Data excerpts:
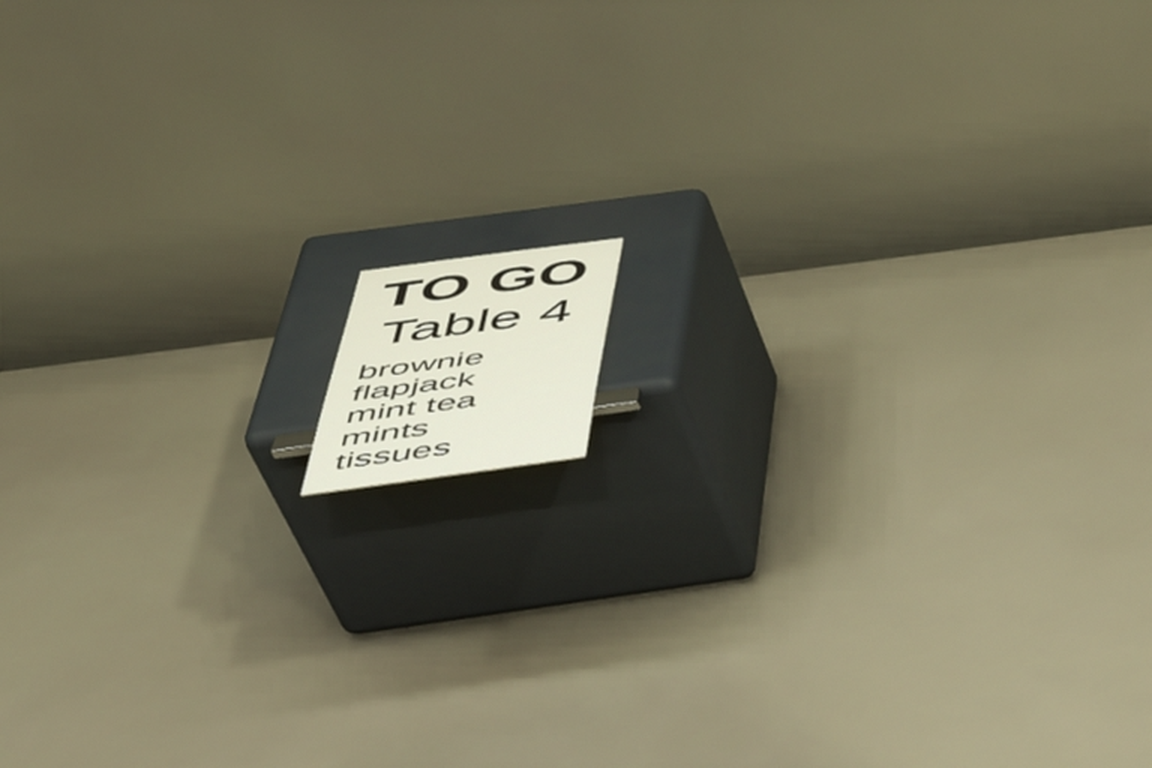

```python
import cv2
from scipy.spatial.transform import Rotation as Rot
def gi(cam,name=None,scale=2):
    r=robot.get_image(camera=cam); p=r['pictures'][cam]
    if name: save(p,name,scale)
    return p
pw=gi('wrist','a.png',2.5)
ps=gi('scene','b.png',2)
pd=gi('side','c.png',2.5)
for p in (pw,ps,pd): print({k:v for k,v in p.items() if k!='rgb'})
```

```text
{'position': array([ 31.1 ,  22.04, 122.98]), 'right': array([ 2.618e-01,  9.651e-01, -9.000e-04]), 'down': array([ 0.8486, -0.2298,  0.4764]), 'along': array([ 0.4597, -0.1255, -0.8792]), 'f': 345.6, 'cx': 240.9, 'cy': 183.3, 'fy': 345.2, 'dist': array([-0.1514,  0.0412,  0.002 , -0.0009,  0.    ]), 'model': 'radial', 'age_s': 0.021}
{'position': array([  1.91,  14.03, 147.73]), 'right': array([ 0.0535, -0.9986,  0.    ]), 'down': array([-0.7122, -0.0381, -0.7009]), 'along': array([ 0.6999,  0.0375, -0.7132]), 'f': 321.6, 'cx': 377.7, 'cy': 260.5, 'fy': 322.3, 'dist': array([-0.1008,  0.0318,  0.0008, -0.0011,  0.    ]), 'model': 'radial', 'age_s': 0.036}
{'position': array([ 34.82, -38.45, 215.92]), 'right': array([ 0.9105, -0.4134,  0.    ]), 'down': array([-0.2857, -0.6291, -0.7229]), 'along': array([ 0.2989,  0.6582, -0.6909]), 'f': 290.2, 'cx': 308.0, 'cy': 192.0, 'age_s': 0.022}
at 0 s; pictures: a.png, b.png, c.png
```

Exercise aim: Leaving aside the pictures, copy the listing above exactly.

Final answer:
```python
import cv2
from scipy.spatial.transform import Rotation as Rot
def gi(cam,name=None,scale=2):
    r=robot.get_image(camera=cam); p=r['pictures'][cam]
    if name: save(p,name,scale)
    return p
pw=gi('wrist','a.png',2.5)
ps=gi('scene','b.png',2)
pd=gi('side','c.png',2.5)
for p in (pw,ps,pd): print({k:v for k,v in p.items() if k!='rgb'})
```

```text
{'position': array([ 31.1 ,  22.04, 122.98]), 'right': array([ 2.618e-01,  9.651e-01, -9.000e-04]), 'down': array([ 0.8486, -0.2298,  0.4764]), 'along': array([ 0.4597, -0.1255, -0.8792]), 'f': 345.6, 'cx': 240.9, 'cy': 183.3, 'fy': 345.2, 'dist': array([-0.1514,  0.0412,  0.002 , -0.0009,  0.    ]), 'model': 'radial', 'age_s': 0.021}
{'position': array([  1.91,  14.03, 147.73]), 'right': array([ 0.0535, -0.9986,  0.    ]), 'down': array([-0.7122, -0.0381, -0.7009]), 'along': array([ 0.6999,  0.0375, -0.7132]), 'f': 321.6, 'cx': 377.7, 'cy': 260.5, 'fy': 322.3, 'dist': array([-0.1008,  0.0318,  0.0008, -0.0011,  0.    ]), 'model': 'radial', 'age_s': 0.036}
{'position': array([ 34.82, -38.45, 215.92]), 'right': array([ 0.9105, -0.4134,  0.    ]), 'down': array([-0.2857, -0.6291, -0.7229]), 'along': array([ 0.2989,  0.6582, -0.6909]), 'f': 290.2, 'cx': 308.0, 'cy': 192.0, 'age_s': 0.022}
at 0 s; pictures: a.png, b.png, c.png
```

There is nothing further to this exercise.